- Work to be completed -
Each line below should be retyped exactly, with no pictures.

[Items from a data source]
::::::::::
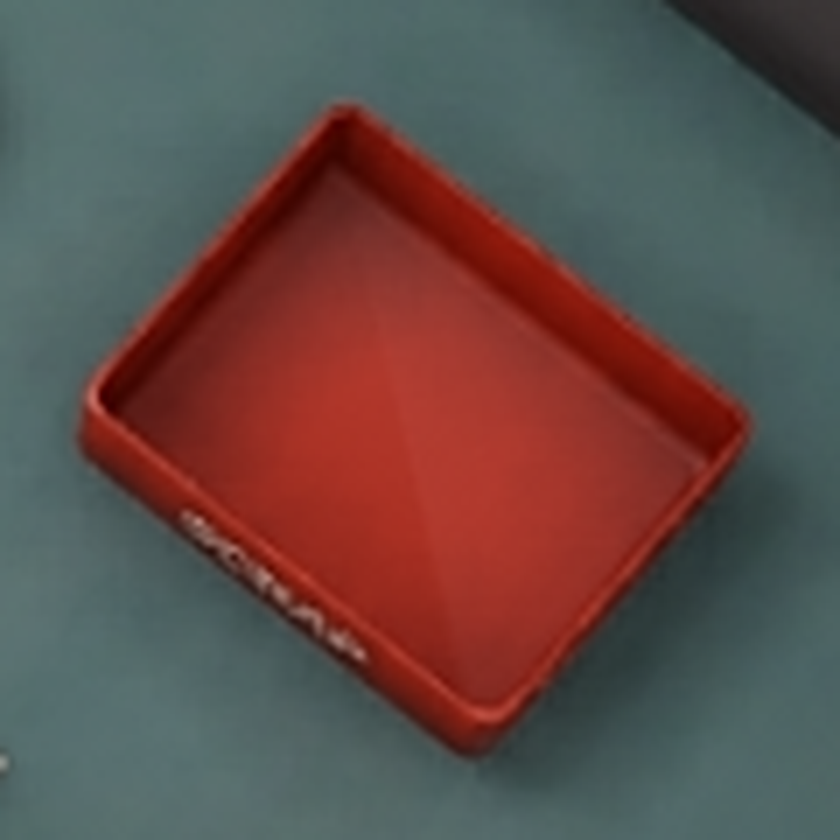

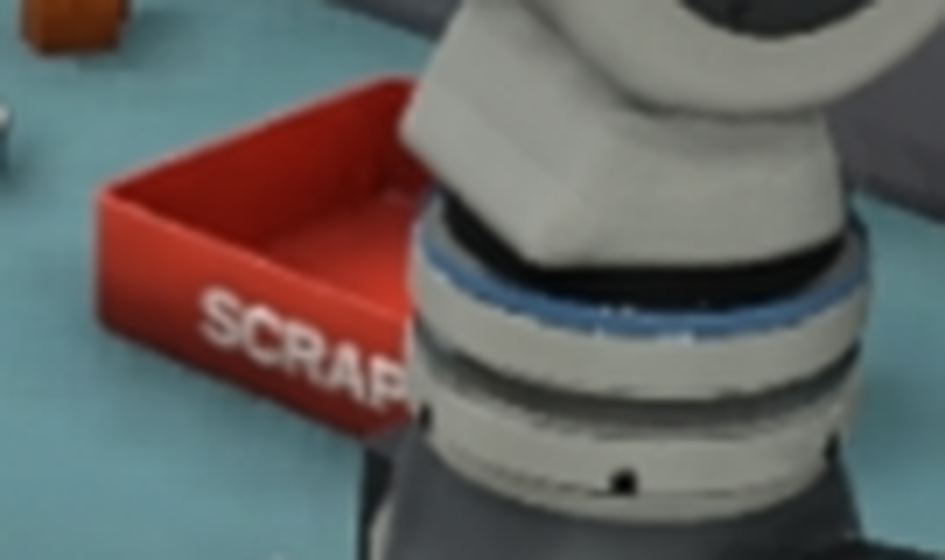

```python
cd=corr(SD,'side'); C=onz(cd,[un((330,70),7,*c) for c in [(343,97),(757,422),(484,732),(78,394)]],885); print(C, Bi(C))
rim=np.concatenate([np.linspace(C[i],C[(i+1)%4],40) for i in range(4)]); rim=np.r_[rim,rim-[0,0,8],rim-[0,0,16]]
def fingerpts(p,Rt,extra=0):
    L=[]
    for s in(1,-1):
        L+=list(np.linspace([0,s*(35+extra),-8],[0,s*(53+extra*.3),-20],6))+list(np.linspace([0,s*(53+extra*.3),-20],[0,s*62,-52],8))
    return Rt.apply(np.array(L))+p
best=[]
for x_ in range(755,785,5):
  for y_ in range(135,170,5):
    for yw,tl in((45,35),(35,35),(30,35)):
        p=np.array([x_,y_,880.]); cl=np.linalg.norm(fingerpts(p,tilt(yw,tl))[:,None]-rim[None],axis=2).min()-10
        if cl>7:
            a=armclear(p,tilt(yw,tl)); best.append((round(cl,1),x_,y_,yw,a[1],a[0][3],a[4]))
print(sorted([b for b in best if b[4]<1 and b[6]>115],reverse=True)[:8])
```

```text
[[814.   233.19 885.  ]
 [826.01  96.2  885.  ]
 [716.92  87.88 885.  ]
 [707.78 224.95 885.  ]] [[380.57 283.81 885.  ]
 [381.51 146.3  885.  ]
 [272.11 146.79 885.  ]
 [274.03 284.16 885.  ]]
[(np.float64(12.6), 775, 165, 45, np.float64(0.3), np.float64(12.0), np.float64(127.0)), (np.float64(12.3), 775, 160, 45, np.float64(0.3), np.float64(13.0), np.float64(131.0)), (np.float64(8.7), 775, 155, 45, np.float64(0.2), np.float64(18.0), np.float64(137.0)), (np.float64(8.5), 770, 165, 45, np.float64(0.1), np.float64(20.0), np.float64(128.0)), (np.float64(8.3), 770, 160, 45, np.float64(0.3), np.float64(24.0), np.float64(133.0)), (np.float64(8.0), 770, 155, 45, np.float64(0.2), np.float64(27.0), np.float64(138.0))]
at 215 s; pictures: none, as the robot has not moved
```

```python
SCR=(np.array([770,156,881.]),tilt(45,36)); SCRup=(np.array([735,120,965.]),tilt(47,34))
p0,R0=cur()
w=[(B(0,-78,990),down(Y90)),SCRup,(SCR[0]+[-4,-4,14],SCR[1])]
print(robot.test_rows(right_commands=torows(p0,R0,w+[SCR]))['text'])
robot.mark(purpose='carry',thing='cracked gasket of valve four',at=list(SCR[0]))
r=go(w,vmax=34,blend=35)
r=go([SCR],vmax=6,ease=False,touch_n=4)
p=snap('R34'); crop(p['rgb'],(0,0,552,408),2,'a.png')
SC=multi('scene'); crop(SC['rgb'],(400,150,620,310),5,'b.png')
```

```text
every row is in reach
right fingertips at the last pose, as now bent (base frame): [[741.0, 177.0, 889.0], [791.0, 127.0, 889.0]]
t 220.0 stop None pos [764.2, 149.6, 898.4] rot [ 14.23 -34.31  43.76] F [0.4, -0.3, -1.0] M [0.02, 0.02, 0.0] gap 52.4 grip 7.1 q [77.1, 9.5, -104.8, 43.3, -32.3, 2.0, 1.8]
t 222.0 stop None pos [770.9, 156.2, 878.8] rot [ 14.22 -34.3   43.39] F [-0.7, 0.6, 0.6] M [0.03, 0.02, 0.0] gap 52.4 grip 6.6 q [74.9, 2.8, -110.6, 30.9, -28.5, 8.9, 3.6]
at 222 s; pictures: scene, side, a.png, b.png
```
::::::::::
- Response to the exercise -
```python
cd=corr(SD,'side'); C=onz(cd,[un((330,70),7,*c) for c in [(343,97),(757,422),(484,732),(78,394)]],885); print(C, Bi(C))
rim=np.concatenate([np.linspace(C[i],C[(i+1)%4],40) for i in range(4)]); rim=np.r_[rim,rim-[0,0,8],rim-[0,0,16]]
def fingerpts(p,Rt,extra=0):
    L=[]
    for s in(1,-1):
        L+=list(np.linspace([0,s*(35+extra),-8],[0,s*(53+extra*.3),-20],6))+list(np.linspace([0,s*(53+extra*.3),-20],[0,s*62,-52],8))
    return Rt.apply(np.array(L))+p
best=[]
for x_ in range(755,785,5):
  for y_ in range(135,170,5):
    for yw,tl in((45,35),(35,35),(30,35)):
        p=np.array([x_,y_,880.]); cl=np.linalg.norm(fingerpts(p,tilt(yw,tl))[:,None]-rim[None],axis=2).min()-10
        if cl>7:
            a=armclear(p,tilt(yw,tl)); best.append((round(cl,1),x_,y_,yw,a[1],a[0][3],a[4]))
print(sorted([b for b in best if b[4]<1 and b[6]>115],reverse=True)[:8])
```

```text
[[814.   233.19 885.  ]
 [826.01  96.2  885.  ]
 [716.92  87.88 885.  ]
 [707.78 224.95 885.  ]] [[380.57 283.81 885.  ]
 [381.51 146.3  885.  ]
 [272.11 146.79 885.  ]
 [274.03 284.16 885.  ]]
[(np.float64(12.6), 775, 165, 45, np.float64(0.3), np.float64(12.0), np.float64(127.0)), (np.float64(12.3), 775, 160, 45, np.float64(0.3), np.float64(13.0), np.float64(131.0)), (np.float64(8.7), 775, 155, 45, np.float64(0.2), np.float64(18.0), np.float64(137.0)), (np.float64(8.5), 770, 165, 45, np.float64(0.1), np.float64(20.0), np.float64(128.0)), (np.float64(8.3), 770, 160, 45, np.float64(0.3), np.float64(24.0), np.float64(133.0)), (np.float64(8.0), 770, 155, 45, np.float64(0.2), np.float64(27.0), np.float64(138.0))]
at 215 s; pictures: none, as the robot has not moved
```

```python
SCR=(np.array([770,156,881.]),tilt(45,36)); SCRup=(np.array([735,120,965.]),tilt(47,34))
p0,R0=cur()
w=[(B(0,-78,990),down(Y90)),SCRup,(SCR[0]+[-4,-4,14],SCR[1])]
print(robot.test_rows(right_commands=torows(p0,R0,w+[SCR]))['text'])
robot.mark(purpose='carry',thing='cracked gasket of valve four',at=list(SCR[0]))
r=go(w,vmax=34,blend=35)
r=go([SCR],vmax=6,ease=False,touch_n=4)
p=snap('R34'); crop(p['rgb'],(0,0,552,408),2,'a.png')
SC=multi('scene'); crop(SC['rgb'],(400,150,620,310),5,'b.png')
```

```text
every row is in reach
right fingertips at the last pose, as now bent (base frame): [[741.0, 177.0, 889.0], [791.0, 127.0, 889.0]]
t 220.0 stop None pos [764.2, 149.6, 898.4] rot [ 14.23 -34.31  43.76] F [0.4, -0.3, -1.0] M [0.02, 0.02, 0.0] gap 52.4 grip 7.1 q [77.1, 9.5, -104.8, 43.3, -32.3, 2.0, 1.8]
t 222.0 stop None pos [770.9, 156.2, 878.8] rot [ 14.22 -34.3   43.39] F [-0.7, 0.6, 0.6] M [0.03, 0.02, 0.0] gap 52.4 grip 6.6 q [74.9, 2.8, -110.6, 30.9, -28.5, 8.9, 3.6]
at 222 s; pictures: scene, side, a.png, b.png
```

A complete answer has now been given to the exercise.